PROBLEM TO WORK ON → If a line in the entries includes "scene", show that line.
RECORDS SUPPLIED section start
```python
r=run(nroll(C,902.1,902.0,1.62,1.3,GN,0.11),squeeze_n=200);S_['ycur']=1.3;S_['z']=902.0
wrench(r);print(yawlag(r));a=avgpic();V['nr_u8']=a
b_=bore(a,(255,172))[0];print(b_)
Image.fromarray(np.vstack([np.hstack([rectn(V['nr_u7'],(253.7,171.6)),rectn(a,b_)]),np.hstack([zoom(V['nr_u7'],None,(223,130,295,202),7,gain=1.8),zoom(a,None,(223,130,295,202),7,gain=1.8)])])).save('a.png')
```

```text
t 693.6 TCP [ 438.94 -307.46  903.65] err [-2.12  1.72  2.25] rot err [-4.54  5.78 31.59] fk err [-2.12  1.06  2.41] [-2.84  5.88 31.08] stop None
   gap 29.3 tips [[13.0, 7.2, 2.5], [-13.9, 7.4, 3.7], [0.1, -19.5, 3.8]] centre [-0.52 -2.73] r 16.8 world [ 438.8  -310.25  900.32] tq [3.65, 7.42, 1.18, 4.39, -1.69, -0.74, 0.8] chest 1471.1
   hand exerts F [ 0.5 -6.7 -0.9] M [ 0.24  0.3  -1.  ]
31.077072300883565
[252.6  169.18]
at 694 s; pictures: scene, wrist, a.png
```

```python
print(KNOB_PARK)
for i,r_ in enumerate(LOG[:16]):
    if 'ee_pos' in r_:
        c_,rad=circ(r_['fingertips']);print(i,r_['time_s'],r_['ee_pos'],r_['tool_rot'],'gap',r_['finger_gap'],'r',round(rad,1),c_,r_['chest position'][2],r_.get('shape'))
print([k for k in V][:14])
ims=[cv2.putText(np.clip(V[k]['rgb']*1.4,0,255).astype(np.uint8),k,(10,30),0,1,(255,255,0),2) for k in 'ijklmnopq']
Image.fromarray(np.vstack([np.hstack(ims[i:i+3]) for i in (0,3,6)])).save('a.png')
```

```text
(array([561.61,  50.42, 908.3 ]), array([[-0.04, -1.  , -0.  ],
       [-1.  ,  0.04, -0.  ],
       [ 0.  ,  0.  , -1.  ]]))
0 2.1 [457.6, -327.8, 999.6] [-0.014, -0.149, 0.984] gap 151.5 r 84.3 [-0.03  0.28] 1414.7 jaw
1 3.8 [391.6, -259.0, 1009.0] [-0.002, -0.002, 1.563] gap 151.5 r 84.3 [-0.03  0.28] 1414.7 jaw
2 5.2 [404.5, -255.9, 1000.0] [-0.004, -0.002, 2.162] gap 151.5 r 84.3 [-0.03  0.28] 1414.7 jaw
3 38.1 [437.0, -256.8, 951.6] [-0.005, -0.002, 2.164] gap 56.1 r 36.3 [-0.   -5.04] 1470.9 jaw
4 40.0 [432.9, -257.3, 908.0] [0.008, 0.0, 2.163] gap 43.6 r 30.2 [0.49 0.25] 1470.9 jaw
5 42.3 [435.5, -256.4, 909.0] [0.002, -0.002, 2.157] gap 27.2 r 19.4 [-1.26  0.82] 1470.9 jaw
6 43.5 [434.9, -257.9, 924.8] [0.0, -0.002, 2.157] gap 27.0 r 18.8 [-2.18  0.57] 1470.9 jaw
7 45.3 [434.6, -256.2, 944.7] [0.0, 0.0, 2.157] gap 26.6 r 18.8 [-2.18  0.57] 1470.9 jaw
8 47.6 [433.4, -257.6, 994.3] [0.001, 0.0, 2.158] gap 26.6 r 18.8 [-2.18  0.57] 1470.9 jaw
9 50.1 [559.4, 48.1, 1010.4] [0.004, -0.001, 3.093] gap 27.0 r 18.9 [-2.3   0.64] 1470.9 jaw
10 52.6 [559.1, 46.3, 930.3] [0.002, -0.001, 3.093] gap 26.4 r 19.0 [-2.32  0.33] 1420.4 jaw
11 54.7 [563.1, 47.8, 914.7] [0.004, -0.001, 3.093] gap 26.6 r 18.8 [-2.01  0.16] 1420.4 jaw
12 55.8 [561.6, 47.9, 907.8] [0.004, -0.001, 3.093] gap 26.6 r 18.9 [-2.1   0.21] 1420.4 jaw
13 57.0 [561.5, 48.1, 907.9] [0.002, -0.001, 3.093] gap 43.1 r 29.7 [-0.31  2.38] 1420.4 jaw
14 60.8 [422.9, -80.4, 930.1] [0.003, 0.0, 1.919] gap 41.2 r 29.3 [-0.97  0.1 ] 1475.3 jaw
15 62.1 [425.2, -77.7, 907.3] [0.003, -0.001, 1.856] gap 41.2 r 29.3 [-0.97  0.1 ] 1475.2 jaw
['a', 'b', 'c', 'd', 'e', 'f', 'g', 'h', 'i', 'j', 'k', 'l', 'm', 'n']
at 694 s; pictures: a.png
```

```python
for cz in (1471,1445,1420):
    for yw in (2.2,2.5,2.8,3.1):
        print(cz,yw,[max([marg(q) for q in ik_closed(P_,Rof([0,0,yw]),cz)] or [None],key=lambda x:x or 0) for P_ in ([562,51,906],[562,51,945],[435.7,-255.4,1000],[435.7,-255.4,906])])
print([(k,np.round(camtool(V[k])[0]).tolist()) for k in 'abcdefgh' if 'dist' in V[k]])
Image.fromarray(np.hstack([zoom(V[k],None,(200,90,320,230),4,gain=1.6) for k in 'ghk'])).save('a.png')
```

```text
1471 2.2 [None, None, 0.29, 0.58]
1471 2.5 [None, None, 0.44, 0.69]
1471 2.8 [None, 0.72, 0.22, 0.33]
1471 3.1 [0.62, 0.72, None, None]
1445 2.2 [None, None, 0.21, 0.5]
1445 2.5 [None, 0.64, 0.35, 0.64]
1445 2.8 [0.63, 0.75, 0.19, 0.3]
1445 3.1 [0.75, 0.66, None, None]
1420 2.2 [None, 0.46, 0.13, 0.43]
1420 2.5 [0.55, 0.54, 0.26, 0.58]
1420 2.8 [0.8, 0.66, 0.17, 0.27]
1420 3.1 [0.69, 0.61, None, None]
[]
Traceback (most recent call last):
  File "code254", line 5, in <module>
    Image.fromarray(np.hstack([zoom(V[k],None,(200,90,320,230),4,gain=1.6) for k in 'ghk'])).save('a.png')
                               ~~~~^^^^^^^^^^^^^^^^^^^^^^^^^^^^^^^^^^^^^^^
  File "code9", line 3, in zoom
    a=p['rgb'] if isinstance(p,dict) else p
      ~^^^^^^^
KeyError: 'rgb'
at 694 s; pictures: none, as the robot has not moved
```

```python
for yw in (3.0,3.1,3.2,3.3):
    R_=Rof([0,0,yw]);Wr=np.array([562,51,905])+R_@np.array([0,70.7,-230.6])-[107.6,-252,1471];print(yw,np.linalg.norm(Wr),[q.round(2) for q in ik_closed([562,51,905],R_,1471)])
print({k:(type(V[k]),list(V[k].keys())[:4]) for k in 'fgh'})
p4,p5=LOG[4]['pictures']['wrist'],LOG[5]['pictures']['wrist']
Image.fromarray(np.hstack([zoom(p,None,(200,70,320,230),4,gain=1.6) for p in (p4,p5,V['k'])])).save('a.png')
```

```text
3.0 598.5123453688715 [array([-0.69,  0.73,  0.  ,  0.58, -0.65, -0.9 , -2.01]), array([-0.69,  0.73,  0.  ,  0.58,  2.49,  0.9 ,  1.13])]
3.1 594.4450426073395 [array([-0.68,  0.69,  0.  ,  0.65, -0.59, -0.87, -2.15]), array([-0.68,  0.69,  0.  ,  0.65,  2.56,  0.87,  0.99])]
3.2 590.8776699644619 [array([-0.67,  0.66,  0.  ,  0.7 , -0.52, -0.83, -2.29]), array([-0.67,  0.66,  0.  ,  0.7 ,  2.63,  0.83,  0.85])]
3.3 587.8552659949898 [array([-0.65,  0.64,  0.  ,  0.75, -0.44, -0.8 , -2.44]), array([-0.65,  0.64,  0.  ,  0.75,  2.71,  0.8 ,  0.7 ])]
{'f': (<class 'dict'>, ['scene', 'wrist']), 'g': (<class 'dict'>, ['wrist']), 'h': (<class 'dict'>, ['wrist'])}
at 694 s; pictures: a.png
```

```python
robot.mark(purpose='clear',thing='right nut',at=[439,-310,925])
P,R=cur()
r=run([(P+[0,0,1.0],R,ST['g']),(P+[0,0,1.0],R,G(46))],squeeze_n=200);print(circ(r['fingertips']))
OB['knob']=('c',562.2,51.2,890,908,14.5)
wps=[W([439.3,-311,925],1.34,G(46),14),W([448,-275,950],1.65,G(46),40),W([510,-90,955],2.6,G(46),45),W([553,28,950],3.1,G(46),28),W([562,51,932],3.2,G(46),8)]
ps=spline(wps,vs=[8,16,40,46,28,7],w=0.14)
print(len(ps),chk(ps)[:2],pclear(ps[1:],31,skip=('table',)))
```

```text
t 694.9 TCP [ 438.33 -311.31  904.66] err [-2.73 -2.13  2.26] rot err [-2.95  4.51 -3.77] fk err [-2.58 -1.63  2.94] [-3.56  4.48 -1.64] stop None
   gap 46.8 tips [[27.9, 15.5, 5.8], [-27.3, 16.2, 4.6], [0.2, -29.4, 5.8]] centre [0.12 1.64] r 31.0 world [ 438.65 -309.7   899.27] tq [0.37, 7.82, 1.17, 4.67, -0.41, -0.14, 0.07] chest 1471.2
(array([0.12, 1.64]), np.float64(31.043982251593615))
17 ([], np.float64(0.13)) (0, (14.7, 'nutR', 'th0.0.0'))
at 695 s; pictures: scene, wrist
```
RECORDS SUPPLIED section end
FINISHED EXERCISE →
at 694 s; pictures: scene, wrist, a.png
{'f': (<class 'dict'>, ['scene', 'wrist']), 'g': (<class 'dict'>, ['wrist']), 'h': (<class 'dict'>, ['wrist'])}
at 695 s; pictures: scene, wrist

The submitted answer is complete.